Harry agreed, with his balding head and immobile but expressive hands. Jorge had described him on the Jarama front in 1937, compensating for his physical weakness with the energy of a fighting cock. “I need to create a CV that will make up for my social complexes,” Harry said at that time. His faith in Communism expiated his inferiority complexes. He argued a lot, Jorge Maura had recalled, he’d read all the Marxist literature, and he’d repeat it as if it were a Bible and end his speeches saying, “We’ll see tomorrow.” Stalin’s mistakes were mere misdirections. The future was glorious, but Harry Jaffe in Spain was small, nervous, intellectually strong, physically weak, and morally indecisive — Maura had thought — because he didn’t know just how weak an uncritical political conviction really is.
“I want to save my soul,” Harry would say at the front.
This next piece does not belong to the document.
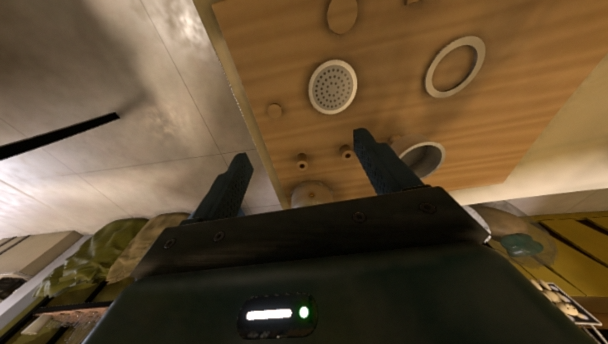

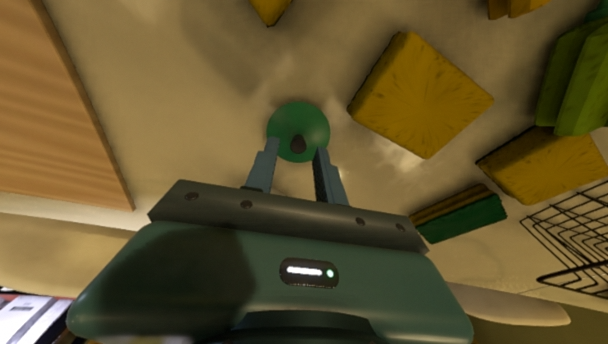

“I want to know fear,” his inseparable friend Jim would say. Jim, the tall, gawky New Yorker, with Harry — Maura would smile — the classic twosome of Don Quixote and Sancho Panza, or Mutt and Jeff, Basilio said now, adding his smile to that of his absent friend.
“So long to neckties,” said Jim and Harry in one voice when Vincent Sheean and Ernest Hemingway went off to report on the war, arguing about which of the two would have the honor of writing the other’s obituary.
The little Jew in jacket and tie.
If the description of the Harry Jaffe of fifteen years earlier was accurate, then that decade and a half had been a century and a half for this man who could not hide his sadness, who perhaps wanted to hide it; but the sadness managed to show itself in his infinitely distant gaze, his tremulously sad mouth, his nervous chin and supernaturally inert hands, controlled with great effort to reveal no genuine enthusiasm or interest. He would sit on his hands. He would clench his fists. He would clasp them desperately under his jaw. Harry’s hands were witness, offended and humiliated, to the vicious cruelty of McCarthyism. Joe McCarthy had paralyzed Harry Jaffe’s hands.
“We never win, it’s just not true that at any given moment we triumphed,” said Harry, in a voice as neutral as dust. “There was excitement, oh yes. Plenty of excitement. We Americans like to believe in what we’re doing, and we get excited doing it. How could a moment like the first night of The Cradle Will Rock , Marc Blitzstein’s musical drama, not be one of pleasure, faith, excitement? With its daring, direct reference to events of the day — the automobile strike, riots, police brutality, workers shot in the back and killed? How could we not be excited — indignant! about our production causing a cutoff in the official subsidy for the workers’ theater? They confiscated the sets. The stagehands were fired. And then? We had no theater. So we had the brilliant idea of bringing the play to the scene of the action, to the steel factory. We’d put on a workers’ theater in the workers’ factory.”
How hard for me that look of defeat is turning out to be whenever he opens his eyes, that look of reproach whenever he closes them, thought Laura as she watched him intently, as she always did, the little needy man sitting on a leather armchair in the garden with its view of Cuernavaca, city of refuge, where Hernán Cortés had commanded a stone palace be built, protected by watchtowers and artillery, to escape the heights of the conquered Aztec city, which he destroyed and rebuilt as a Renaissance city laid out on a right-angled grid.